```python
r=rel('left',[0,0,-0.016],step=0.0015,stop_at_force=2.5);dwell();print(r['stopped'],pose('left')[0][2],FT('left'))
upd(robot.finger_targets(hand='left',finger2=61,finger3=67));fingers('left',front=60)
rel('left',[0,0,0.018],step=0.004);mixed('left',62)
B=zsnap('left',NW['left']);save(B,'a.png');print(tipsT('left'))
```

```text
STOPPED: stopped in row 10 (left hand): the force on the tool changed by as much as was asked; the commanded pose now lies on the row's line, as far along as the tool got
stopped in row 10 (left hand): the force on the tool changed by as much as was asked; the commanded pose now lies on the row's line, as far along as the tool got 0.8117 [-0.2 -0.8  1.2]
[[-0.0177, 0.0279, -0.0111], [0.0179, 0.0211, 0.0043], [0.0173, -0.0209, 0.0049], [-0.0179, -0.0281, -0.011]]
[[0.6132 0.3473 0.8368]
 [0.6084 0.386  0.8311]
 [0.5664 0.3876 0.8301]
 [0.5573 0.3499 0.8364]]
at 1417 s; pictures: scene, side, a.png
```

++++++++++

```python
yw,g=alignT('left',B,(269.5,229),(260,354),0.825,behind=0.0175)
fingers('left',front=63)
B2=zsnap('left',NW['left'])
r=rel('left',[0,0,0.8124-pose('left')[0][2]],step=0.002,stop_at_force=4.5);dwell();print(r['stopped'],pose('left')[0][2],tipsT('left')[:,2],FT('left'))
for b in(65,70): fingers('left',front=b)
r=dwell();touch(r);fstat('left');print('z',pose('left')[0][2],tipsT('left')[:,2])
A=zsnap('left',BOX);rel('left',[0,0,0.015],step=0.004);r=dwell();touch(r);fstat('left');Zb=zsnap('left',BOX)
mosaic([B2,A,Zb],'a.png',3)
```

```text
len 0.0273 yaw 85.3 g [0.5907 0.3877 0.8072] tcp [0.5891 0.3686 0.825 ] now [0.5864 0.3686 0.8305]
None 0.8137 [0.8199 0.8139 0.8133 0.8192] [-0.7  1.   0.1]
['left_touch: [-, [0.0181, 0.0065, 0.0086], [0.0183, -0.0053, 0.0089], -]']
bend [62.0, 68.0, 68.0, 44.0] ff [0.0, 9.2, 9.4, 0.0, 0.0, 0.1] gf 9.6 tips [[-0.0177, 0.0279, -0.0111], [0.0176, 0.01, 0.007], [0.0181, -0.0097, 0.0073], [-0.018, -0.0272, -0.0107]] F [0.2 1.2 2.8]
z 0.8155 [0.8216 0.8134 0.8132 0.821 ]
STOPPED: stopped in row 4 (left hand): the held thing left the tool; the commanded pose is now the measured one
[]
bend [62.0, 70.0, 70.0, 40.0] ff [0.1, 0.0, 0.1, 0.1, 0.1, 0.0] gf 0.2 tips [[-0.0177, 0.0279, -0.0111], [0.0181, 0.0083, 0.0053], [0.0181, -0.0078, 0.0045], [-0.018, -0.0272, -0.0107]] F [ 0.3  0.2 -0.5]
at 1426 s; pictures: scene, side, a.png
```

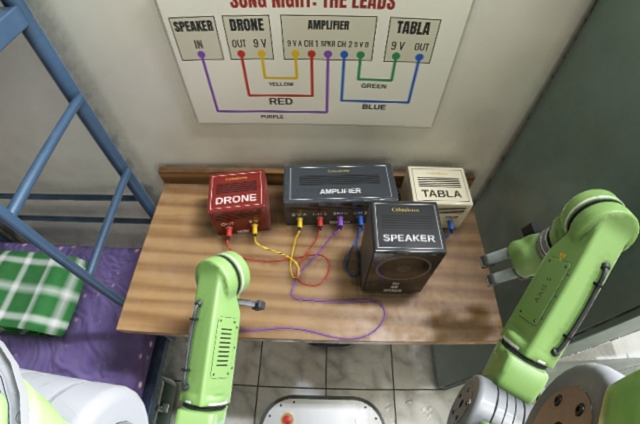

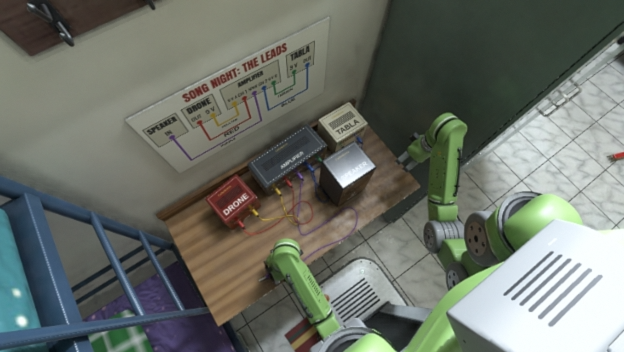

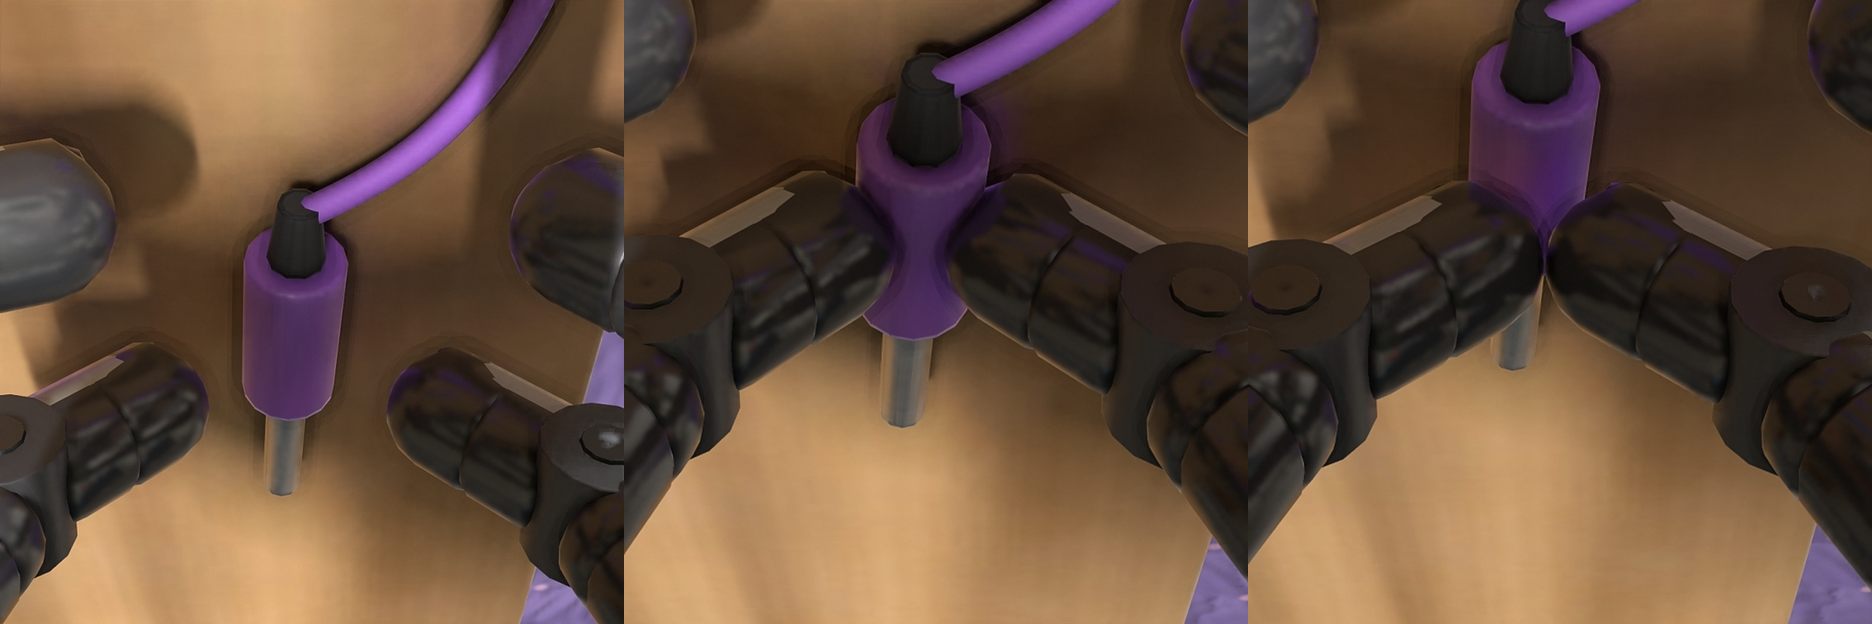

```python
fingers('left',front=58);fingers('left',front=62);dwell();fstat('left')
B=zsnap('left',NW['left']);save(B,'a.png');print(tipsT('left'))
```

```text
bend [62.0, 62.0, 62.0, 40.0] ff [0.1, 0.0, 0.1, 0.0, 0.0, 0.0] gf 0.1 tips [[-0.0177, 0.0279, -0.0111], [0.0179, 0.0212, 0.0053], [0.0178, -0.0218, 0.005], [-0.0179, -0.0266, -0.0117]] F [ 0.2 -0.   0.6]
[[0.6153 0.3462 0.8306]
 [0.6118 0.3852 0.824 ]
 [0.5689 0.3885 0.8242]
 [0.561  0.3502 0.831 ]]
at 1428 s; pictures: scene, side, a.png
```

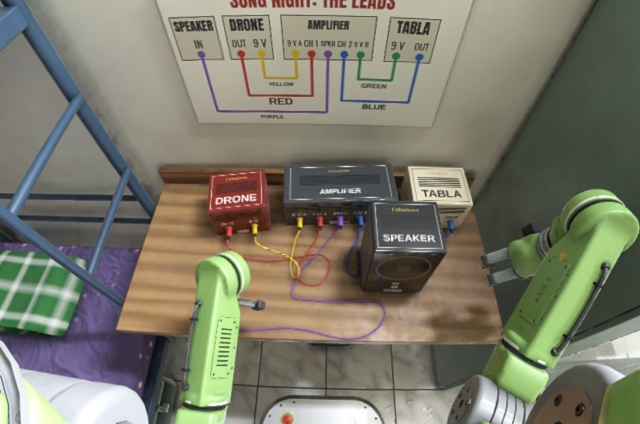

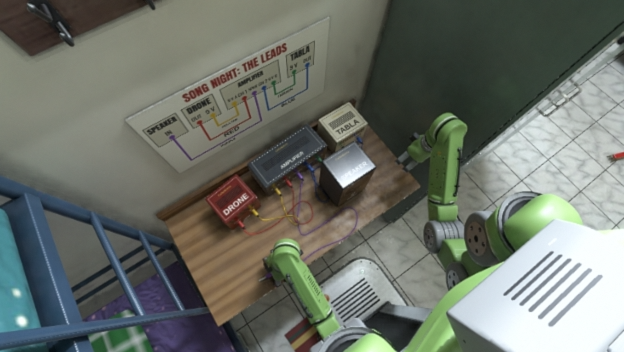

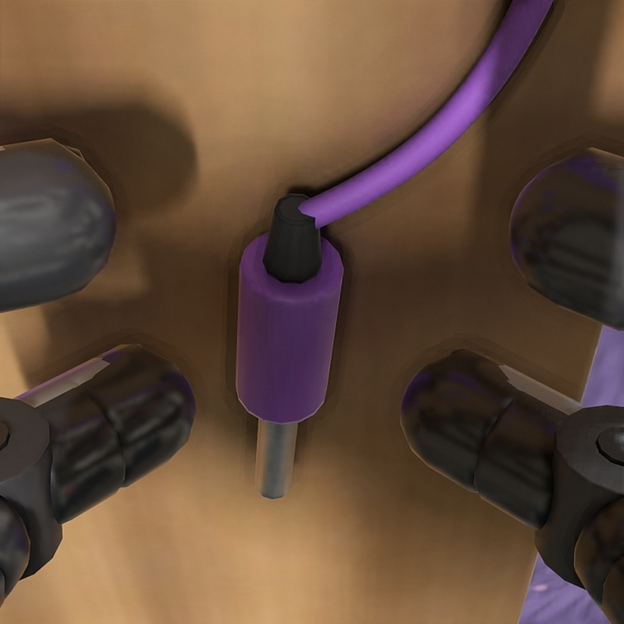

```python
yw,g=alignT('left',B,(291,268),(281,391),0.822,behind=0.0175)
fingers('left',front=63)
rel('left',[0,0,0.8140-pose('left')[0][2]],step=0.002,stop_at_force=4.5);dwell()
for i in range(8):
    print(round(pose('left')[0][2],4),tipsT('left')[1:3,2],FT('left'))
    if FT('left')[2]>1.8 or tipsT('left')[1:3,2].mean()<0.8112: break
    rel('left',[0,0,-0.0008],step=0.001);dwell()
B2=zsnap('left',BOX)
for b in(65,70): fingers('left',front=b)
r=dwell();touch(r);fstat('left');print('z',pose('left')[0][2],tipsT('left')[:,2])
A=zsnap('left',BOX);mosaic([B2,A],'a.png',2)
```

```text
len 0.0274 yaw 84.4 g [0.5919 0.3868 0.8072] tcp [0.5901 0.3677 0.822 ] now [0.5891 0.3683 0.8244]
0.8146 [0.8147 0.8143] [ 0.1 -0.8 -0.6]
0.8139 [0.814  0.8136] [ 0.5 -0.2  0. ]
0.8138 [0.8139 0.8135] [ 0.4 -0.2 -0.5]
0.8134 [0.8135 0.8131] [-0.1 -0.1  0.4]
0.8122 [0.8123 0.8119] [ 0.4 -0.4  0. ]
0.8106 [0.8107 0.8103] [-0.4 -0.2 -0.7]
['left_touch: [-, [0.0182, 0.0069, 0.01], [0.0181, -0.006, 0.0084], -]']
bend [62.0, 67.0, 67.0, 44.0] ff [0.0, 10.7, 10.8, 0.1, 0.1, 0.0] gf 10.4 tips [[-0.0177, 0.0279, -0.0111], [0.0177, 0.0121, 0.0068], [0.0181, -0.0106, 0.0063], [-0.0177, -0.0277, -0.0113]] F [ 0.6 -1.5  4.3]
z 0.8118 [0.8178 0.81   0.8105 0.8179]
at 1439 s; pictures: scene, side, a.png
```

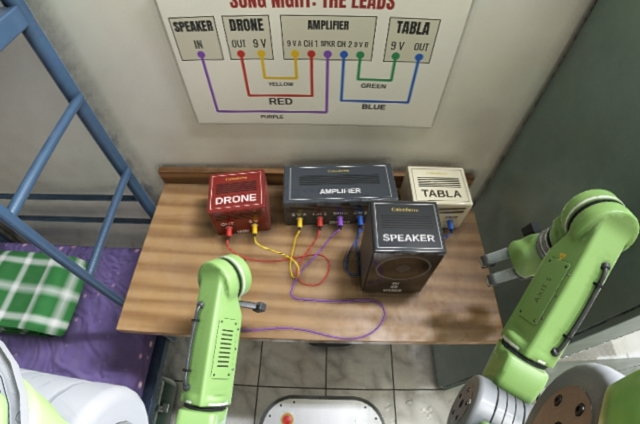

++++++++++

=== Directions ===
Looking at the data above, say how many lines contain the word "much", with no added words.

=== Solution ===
2